= Curt Valentin =

German-Jewish art dealer (1902–1954)

Curt Valentin (5 October 1902, Hamburg, Germany – 19 August 1954, Forte dei Marmi, Italy) was a German-Jewish art dealer known for handling modern art, particularly sculpture, and works classified as "degenerate", seized from public museums or looted from private collectors by the Nazi regime in Germany.

After 1927 Curt Valentin worked for Alfred Flechtheim in Berlin. In 1934, he worked at Karl Buchholz Gallery, Hamburg from 1934 to 1936 until antisemitic National Socialist laws preventing Jews from practicing their professions in Germany.

Dismissed from his job in Germany in late 1936 Valentin emigrated to America and opened the Buchholz Gallery in September 1937 in New York City. A key figure in the dispersal of so-called "degenerate" art, he had permission to sell German art in America, from the Nazi authorities to help fund Hitler's war efforts. This resulted from Buchholz's gallery being one of four dealers—together with Ferdinand Möller (Berlin), Hildebrand Gurlitt (Hamburg), and Bernhard A. Böhmer (Güstrow)—who worked closely with Hitler’s Propaganda Ministry with the disposal of such art for profit.

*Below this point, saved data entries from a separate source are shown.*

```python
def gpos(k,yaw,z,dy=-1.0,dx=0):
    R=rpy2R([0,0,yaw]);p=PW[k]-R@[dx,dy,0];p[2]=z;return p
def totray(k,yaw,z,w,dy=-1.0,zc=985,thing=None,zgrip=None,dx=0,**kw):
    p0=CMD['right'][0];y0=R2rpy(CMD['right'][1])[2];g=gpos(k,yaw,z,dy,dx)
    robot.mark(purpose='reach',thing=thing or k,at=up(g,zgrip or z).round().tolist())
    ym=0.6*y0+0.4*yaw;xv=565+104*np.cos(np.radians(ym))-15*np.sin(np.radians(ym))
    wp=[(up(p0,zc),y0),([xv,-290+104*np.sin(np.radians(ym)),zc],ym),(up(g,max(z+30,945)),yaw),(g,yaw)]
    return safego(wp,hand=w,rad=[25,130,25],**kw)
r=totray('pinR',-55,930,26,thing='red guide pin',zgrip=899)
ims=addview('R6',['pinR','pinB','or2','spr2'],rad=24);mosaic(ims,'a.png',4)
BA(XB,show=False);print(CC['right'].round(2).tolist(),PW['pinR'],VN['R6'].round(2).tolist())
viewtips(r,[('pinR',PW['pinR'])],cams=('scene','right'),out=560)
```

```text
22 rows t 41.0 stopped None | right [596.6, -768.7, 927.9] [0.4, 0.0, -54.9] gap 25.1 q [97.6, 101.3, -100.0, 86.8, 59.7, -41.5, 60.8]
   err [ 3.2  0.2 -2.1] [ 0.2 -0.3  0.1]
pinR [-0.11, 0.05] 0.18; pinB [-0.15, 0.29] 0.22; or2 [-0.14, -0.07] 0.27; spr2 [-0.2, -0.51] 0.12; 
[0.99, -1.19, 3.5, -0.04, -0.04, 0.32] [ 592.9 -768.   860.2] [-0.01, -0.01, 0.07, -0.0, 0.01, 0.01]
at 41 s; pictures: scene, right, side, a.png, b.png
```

On June 30, 1939, Curt Valentin bid for art looted by the Nazis that was being auctioned at the Galerie Fischer in Lucerne on behalf of Alfred H. Barr Jr. who provided money donated to the Museum of Modern Art. In 1951 the gallery was renamed the Curt Valentin Gallery. His gallery operated from 1951, until a year after his death in 1954, and handled works by many notable artists including Alexander Calder, Henry Moore, Marino Marini, Irving Kriesberg, and Jacques Lipchitz.

== Art restitution cases ==
Numerous art restitution cases involve artworks which passed through Curt Valentin after being seized by the Nazis from museums or from private art collectors who were persecuted by the Nazis because of their Jewish heritage. Provenance research projects are ongoing around the world to clarify the origins of artworks sold by Valentin.